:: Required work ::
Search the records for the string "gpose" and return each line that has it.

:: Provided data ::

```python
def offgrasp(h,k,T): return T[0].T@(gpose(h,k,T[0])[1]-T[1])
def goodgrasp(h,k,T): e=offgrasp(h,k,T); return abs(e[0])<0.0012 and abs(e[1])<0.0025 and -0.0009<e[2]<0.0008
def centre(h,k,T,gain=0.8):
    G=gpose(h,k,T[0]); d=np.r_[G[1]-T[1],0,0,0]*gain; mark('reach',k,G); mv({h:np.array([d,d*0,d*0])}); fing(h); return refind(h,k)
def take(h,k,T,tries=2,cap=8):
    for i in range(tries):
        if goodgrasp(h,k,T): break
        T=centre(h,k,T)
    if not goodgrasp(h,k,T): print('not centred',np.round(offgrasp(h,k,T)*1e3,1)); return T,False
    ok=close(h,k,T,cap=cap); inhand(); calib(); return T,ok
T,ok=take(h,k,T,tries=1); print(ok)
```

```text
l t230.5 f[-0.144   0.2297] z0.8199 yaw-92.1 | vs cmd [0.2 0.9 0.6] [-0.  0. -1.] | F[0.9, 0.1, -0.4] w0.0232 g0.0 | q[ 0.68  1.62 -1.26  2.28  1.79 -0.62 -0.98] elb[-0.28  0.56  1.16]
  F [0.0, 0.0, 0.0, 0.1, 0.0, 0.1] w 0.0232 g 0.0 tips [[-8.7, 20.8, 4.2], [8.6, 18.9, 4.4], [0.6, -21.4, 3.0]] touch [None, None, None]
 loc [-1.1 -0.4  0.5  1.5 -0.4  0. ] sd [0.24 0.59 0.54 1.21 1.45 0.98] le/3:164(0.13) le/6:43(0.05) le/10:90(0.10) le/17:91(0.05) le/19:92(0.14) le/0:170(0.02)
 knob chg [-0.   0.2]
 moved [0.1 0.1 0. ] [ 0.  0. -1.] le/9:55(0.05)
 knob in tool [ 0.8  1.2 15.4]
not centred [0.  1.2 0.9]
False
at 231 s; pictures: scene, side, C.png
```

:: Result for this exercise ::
def offgrasp(h,k,T): return T[0].T@(gpose(h,k,T[0])[1]-T[1])
    G=gpose(h,k,T[0]); d=np.r_[G[1]-T[1],0,0,0]*gain; mark('reach',k,G); mv({h:np.array([d,d*0,d*0])}); fing(h); return refind(h,k)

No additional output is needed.